The work advances the LNG project toward final investment decision (FID), expected this summer, said Jack Fusco, Cheniere’s president and chief executive officer in a Mar. 7 release. The project is expected to begin providing customers with LNG starting in 2025, he continued.

Energy Transfer sells Canadian midstream assets to Pembina-KKR joint venture

Energy Transfer LP is selling its 51% interest in Energy Transfer Canada (ETC) ULC to a joint venture which includes Pembina Pipeline Corp. and global infrastructure funds managed by KKR & Co. Inc. ETC’s assets include six natural gas processing plants a combined operating capacity of 1.29 bcfd and an 848-mile natural gas gathering and transportation network in Western Canadian Sedimentary basin.

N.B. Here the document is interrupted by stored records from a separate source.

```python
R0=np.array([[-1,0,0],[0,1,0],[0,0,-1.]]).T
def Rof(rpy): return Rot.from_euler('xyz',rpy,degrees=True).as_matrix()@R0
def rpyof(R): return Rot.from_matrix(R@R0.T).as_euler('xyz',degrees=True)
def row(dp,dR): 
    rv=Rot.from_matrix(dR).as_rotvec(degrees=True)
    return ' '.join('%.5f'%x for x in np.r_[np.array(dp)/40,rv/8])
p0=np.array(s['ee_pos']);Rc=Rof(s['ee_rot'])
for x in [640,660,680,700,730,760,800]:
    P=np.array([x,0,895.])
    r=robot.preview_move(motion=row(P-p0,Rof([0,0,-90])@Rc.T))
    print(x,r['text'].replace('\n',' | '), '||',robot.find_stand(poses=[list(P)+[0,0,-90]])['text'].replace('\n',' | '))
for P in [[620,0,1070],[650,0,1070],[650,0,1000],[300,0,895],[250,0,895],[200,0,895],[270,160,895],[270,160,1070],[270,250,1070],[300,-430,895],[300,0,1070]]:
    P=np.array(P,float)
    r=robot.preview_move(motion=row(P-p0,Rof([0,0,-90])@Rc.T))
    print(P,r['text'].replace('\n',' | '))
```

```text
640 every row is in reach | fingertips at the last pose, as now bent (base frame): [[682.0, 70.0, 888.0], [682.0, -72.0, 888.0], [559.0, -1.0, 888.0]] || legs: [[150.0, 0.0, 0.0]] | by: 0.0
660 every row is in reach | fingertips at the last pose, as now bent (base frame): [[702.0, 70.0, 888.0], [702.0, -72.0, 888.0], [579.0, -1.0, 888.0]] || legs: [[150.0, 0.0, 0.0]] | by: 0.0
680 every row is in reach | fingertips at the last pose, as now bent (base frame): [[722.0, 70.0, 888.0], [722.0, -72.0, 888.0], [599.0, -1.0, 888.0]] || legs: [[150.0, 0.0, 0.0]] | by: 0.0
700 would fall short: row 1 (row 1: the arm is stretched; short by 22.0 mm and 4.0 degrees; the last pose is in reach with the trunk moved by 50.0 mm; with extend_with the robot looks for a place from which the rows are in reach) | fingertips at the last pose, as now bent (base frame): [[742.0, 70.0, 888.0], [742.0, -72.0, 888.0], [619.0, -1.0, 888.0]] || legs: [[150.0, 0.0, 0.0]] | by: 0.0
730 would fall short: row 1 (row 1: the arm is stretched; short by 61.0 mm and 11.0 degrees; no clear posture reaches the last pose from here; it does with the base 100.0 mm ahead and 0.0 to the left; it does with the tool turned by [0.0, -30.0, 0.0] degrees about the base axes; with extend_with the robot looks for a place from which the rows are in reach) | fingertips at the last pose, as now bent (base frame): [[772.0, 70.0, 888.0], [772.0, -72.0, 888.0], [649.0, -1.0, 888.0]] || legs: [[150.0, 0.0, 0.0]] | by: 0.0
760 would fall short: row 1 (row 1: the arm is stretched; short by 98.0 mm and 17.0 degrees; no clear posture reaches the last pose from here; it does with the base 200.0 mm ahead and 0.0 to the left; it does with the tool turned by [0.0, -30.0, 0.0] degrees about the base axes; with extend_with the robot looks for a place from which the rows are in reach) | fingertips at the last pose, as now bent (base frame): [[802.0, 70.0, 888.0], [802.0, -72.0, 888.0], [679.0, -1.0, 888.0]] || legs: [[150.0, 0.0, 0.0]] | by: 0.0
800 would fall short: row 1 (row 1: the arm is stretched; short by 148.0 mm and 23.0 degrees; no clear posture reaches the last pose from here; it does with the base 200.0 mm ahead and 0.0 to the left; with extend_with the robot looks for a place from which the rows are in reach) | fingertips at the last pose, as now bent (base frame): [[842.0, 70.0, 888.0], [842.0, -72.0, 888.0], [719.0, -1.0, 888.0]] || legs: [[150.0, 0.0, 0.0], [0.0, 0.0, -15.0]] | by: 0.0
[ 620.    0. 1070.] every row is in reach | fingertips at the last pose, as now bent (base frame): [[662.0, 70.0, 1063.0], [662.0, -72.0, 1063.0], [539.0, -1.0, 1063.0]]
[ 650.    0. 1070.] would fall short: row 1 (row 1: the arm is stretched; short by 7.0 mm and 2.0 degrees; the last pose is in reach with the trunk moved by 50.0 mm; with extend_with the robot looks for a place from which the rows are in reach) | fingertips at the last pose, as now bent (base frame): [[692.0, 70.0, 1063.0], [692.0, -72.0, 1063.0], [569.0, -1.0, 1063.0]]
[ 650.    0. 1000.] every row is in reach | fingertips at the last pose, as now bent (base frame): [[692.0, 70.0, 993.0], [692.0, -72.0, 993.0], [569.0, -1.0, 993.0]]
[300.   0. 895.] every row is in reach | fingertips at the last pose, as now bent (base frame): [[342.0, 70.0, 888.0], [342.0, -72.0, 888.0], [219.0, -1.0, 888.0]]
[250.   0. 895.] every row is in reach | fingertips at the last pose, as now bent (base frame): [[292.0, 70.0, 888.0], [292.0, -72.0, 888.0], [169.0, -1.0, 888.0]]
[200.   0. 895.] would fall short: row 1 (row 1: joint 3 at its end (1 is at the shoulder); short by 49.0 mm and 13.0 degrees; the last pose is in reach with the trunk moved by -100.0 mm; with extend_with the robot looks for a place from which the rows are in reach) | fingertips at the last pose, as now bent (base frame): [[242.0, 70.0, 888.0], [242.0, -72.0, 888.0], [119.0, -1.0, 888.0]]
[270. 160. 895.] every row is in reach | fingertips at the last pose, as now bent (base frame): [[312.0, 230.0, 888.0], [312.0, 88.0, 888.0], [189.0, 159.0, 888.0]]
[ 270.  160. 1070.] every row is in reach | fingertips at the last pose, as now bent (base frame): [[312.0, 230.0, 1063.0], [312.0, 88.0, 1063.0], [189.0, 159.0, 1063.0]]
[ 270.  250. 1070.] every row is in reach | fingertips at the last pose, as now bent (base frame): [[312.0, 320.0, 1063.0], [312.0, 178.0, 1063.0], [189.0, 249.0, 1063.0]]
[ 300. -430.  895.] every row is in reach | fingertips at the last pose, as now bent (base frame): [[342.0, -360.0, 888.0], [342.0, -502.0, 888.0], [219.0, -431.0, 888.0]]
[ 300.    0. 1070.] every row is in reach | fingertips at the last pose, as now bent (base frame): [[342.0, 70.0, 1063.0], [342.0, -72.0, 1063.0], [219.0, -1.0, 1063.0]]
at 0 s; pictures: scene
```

Pembina and KKR will combine their western Canadian natural gas processing assets into a single, new joint venture entity (Newco), owned 60% by Pembina and 40% by KKR’s funds. Pembina will serve as operator and manager of Newco. Included in the assets are Pembina’s field-based natural gas processing, the Veresen Midstream business (currently owned 55% by funds managed by KKR and 45% by Pembina), and the business acquired from ETC, already owned 49% by KKR funds.

Pembina’s field-based gas processing assets subject to the deal include the 360-MMcfd Cutbank complex in west-central Alberta, the 200-MMcfd Saturn complex in northern Alberta, the 300-MMcfd Resthaven plant, the 200-MMcfd Duvernay complex, and the 5,000-b/d Saskatchewan ethane extraction plant, as well as its 45% interest in Veresen Midstream.

Pembina’s Empress, Younger, and Burstall assets will be excluded from the transaction and Pembina will retain its current ownership position.

Collectively, the ascribed value of these transactions is $11.4 billion, excluding the value of assets under construction related to Newco’s 50%, non-operated interest in the Key Access Pipeline System (KAPS). Following closings, Pembina and KKR intend to dispose of Newco’s non-operated interest in KAPS, subject to receiving acceptable purchase terms. Energy Transfer’s stake in ETC was valued at $1.3 billion, including debt and preferred equity.

The contribution of Pembina’s and KKR’s assets to Newco, and Newco’s acquisition of 51% of ETC from Energy Transfer, are cross-conditional and will occur concurrently. Closing is expected by third-quarter 2022.